And Allah knows best.

           Dr. Henzell-Thomas writes: "It is only our forgetfulness of our essential nature and its divine origin, and our heedlessness in failing to fulfill the burden of trust placed upon us that causes us to stray from our fully inclusive human identity."  For more depth of understanding on this basic Islamic teaching, Dr. Henzell-Thomas brings our attention to the forthcoming book by Reza Shah-Kazemi, originally entitled The Spirit of Justice and the Remembrance of God: An Introduction fo the Spiritual Ethos of Imam 'Ali, to be published in London by I. B. Tauris.  This helps us remain aware of the Christian and basic Abrahamic teaching that "all things are rooted in mystery, and mystery dwells in me."

           And here we come to perhaps the most important fruit of the tree of life.  From this metaphysical awareness of tawhid as the governing principle of all Creation, and of unity in diversity as its expression, comes the understanding that precisely the commitment to a particular path gives us the means to encompass universalism.  This understanding is the opposite of self-styled "universalists" who believe that adherence to a specific path and its formal requirements limits our ability to grasp universals.  The traditionalist understanding in all faiths, which is rejected by the syncretists, who purport to take the best from all faiths and turn this into a new religion, and by many of the self-styled liberals, is that only through the mediation of forms, but not their elevation into formalisms, can the human being have access to what Muslims call the haqq or the Essential Truth, God.

           The adherence to forms, without adequate understanding of what they represent, in other words as meaningless formalism, can lead to the same totalitarian mentality now so evident in the syncretistic liberals.  As Karen Armstrong says, "The militant brand of piety, often somewhat misleadingly called 'fundamentalism,' which has been developing in all the major world religions for decades and has latterly become more extreme, ... is rooted in fear.... Almost every day in our newspapers we see the perils of hatred and bigotry, when they are given 'divine sanction' by people who distort the very tradition they are trying to defend."
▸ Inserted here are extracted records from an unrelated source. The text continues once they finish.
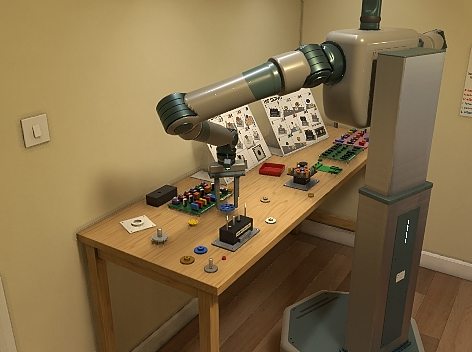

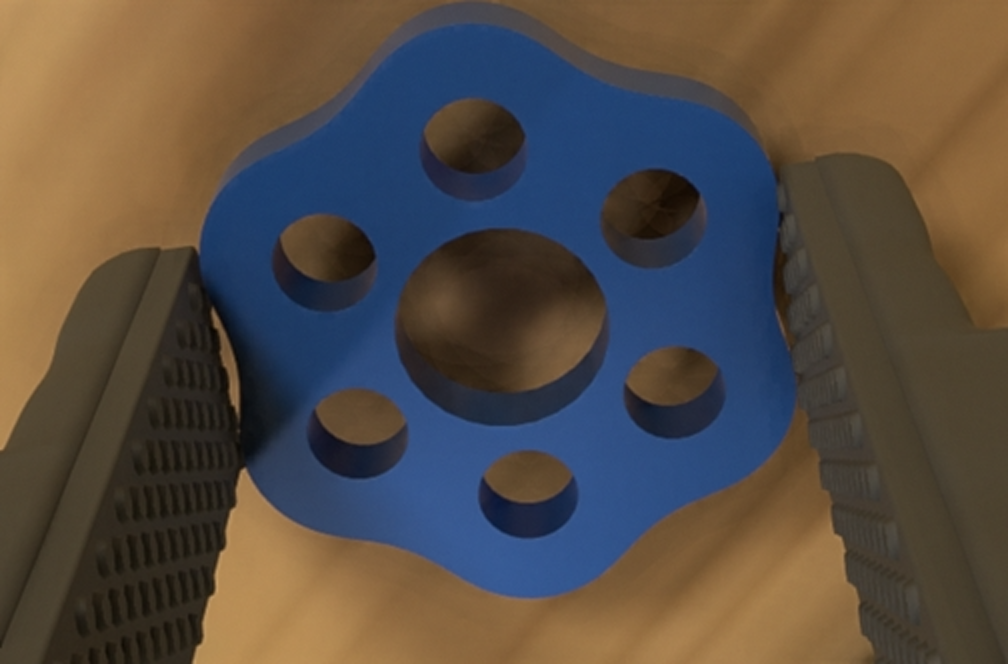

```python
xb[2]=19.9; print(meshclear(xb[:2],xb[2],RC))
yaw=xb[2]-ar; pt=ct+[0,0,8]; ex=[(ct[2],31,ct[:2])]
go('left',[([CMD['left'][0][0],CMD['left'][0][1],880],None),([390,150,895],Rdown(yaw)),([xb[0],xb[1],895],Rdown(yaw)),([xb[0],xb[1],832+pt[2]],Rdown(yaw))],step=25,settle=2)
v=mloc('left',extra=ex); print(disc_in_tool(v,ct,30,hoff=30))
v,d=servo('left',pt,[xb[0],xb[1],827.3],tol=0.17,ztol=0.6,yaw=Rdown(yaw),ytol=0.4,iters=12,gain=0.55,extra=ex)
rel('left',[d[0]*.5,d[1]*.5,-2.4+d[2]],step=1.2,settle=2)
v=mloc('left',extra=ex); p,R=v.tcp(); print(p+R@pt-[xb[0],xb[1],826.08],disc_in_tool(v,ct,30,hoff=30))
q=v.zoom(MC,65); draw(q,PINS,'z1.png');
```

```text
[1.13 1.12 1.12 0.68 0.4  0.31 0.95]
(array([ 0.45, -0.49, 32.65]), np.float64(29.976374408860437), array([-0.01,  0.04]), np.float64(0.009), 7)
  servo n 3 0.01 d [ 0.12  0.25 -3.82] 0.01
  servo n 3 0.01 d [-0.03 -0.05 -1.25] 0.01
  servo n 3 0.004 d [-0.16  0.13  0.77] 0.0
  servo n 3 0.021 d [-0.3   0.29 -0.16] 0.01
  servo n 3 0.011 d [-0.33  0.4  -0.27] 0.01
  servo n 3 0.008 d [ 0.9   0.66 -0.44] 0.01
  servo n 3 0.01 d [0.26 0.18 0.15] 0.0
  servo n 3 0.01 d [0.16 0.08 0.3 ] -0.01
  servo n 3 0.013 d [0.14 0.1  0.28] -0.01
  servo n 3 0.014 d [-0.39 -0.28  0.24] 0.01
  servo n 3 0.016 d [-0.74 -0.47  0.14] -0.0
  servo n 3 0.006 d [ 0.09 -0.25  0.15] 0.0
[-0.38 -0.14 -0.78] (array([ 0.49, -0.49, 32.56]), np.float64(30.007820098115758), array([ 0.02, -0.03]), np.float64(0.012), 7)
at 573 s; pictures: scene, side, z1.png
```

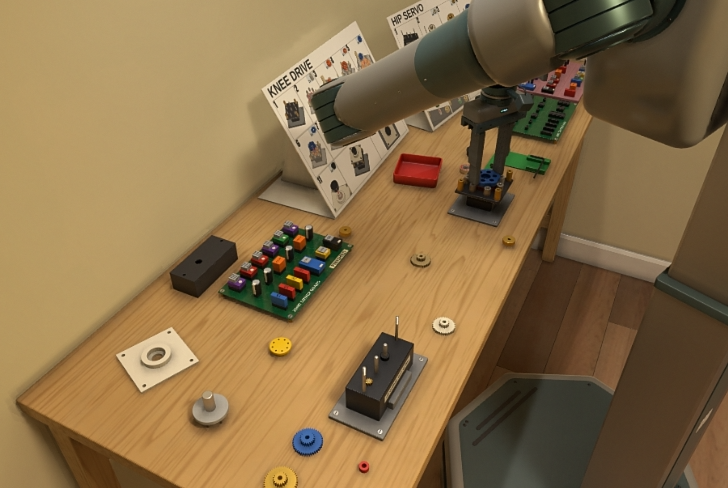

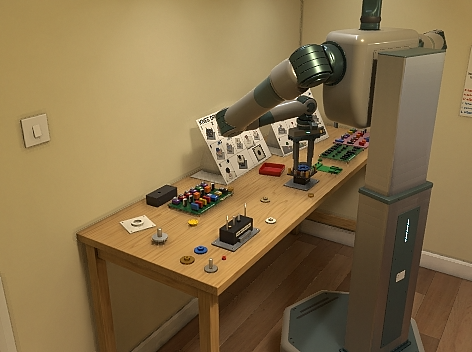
           Commitment to forms, which includes rituals as well as individual spiritual guides in any particular religion, according to Dr. Henzell-Thomas, can and should be "a liberating process that enables one to engage one's whole being with the particularities of a chosen way in order to find, through the orientation provided by that way, the universal and essential realities of which that way is an expression. ... Following a path exclusively is totally reconcilable with the search for a universal identity, and, indeed, is the means to its attainment for countless spiritual seekers and spiritually developed beings from all religious traditions, but the exclusivism promoted by a defensive, backs-to-the-wall religiosity, which misappropriates God for a narrow community and denies that other paths are also expressions of the Self-disclosure of God, is necessarily a constriction of the heart, and is therefore incapable of encompassing divinity."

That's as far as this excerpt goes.